The gamekeepers came out of hiding.

The second gamekeeper said, “Tell us who you are who talks of Kings and Queens.”

King Henry VI said, “I am more than I seem, and less than I was born to. I am a man at least, for less I should not be. Men may talk of Kings, and so why not I?”

The second gamekeeper said, “Yes, but you talk as if you were a King.”

“Why, so I am, in my mind, and that’s enough,” King Henry VI said.

“But, if you are a King, then where is your crown?” the second gamekeeper asked.

“My crown is in my heart, not on my head,” King Henry VI said. “My crown is not decorated with diamonds and jewels from India, nor is it to be seen. My crown is called contentment: It is a crown that Kings seldom enjoy.”

The second gamekeeper said, “Well, if you are a King crowned with contentment, your crown of contentment and you must be contented to go along with us, for we think that you are the King whom King Edward IV has deposed, and we his subjects sworn in all allegiance will apprehend you as his enemy.”

“Haven’t you ever sworn and broken an oath?” King Henry VI asked.

“No, I never have, and I will not now,” the second gamekeeper said.

“Where did you dwell when I was King of England?”

“Here in this country, where we now remain,” the second gamekeeper replied.

“I was anointed King at nine months old,” King Henry VI said. “My father and my grandfather were Kings, and you were sworn true subjects to me. Tell me, then, haven’t you broken your oaths?”

“No, for we were your subjects only while you were King,” the first gamekeeper said.

“Am I dead?” King Henry VI said. “Don’t I breathe as a living man? Ah, simple men, you know not what you swear!”

He picked up a feather from the ground and said, “Look as I blow this feather from my face, and look as the air blows it to me again; the feather obeys my wind when I blow, and yields to another wind when it blows, commanded always by the greater gust. Such is the lightness and fickleness of you common men.

“But do not break your oaths, for of that sin my mild entreaty shall not make you guilty. Go where you will; the King shall be commanded. You two be the Kings: Command, and I’ll obey.”

The first gamekeeper said, “We are true and loyal subjects to the King of England: King Edward IV.”

“So would you be again to Henry VI, if he were seated on the throne as King Edward IV is,” King Henry VI said.

“We order you, in God’s name, and the King’s, to go with us to the officers of the peace,” the first gamekeeper said.

“In God’s name, lead,” King Henry VI said. “May your King’s name be obeyed, and whatever God wills, let your King perform, and whatever he wills, I humbly yield to.”

— 3.2 —

King Edward IV, Duke Richard of Gloucester, Duke George of Clarence, and Lady Elizabeth Grey were together in a room in the palace at London. Richard and George had recently become Dukes.

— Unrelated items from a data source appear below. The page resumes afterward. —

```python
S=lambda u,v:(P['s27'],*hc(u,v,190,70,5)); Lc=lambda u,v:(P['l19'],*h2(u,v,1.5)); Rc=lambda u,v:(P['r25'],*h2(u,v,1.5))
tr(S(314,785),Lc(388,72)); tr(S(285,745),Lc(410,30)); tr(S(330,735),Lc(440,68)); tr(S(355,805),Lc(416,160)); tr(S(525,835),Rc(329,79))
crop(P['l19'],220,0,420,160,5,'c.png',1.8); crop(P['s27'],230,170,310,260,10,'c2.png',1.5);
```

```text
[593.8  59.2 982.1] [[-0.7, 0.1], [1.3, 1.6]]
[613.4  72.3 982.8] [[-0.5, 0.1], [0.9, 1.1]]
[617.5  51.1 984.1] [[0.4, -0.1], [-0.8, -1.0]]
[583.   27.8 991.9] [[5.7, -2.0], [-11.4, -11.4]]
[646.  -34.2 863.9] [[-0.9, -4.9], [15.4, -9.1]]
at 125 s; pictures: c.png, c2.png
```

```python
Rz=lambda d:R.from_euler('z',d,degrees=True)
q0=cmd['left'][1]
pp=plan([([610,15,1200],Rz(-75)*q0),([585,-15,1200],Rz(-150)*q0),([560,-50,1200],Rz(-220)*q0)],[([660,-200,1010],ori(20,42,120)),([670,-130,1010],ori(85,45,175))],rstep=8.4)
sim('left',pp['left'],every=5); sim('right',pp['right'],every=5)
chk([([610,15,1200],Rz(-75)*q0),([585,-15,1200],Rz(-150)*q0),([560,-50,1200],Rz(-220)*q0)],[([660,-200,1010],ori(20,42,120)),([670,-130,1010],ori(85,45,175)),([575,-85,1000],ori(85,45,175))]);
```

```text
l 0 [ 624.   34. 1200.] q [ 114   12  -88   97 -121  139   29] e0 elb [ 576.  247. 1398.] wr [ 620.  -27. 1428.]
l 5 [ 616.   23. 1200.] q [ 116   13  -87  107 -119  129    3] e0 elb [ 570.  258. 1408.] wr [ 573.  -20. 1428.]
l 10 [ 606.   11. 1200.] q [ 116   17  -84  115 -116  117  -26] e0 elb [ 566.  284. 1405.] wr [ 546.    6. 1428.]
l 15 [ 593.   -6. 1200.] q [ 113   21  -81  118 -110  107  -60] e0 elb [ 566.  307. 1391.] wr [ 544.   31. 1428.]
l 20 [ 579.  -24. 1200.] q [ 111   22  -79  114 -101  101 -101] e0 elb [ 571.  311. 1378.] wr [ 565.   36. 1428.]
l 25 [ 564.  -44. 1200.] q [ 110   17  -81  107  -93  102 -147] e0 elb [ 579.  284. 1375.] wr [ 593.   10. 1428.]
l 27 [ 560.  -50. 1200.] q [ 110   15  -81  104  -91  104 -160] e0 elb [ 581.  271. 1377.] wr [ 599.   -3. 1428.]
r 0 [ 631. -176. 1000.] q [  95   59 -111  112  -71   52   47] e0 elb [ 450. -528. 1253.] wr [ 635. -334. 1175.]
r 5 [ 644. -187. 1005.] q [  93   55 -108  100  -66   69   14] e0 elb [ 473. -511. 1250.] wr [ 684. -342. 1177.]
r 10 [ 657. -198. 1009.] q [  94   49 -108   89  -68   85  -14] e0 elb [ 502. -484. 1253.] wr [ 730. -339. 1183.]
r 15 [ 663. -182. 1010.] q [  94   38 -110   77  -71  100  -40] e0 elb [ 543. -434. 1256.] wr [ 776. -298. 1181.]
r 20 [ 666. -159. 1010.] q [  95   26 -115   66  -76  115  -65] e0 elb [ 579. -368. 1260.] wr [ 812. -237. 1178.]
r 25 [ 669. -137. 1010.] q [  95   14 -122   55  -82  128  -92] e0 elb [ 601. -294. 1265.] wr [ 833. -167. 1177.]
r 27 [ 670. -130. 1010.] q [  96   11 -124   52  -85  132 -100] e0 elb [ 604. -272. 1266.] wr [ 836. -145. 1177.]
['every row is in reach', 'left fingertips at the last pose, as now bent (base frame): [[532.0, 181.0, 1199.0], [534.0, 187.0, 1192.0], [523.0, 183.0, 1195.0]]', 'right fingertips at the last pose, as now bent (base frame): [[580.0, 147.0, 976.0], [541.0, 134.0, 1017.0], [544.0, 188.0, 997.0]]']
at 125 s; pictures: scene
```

King Edward IV said, “Brother Richard of Gloucester, at Saint Albans’ battlefield this lady’s husband, Sir Richard Grey, was slain. His lands were then seized by the conqueror. Her petition to me is now to allow her to repossess those lands, which we in justice cannot well deny because the worthy gentleman lost his life on the side of the House of York.”

Duke Richard of Gloucester said, “Your highness shall do well to grant her petition. It would be dishonorable to deny it.”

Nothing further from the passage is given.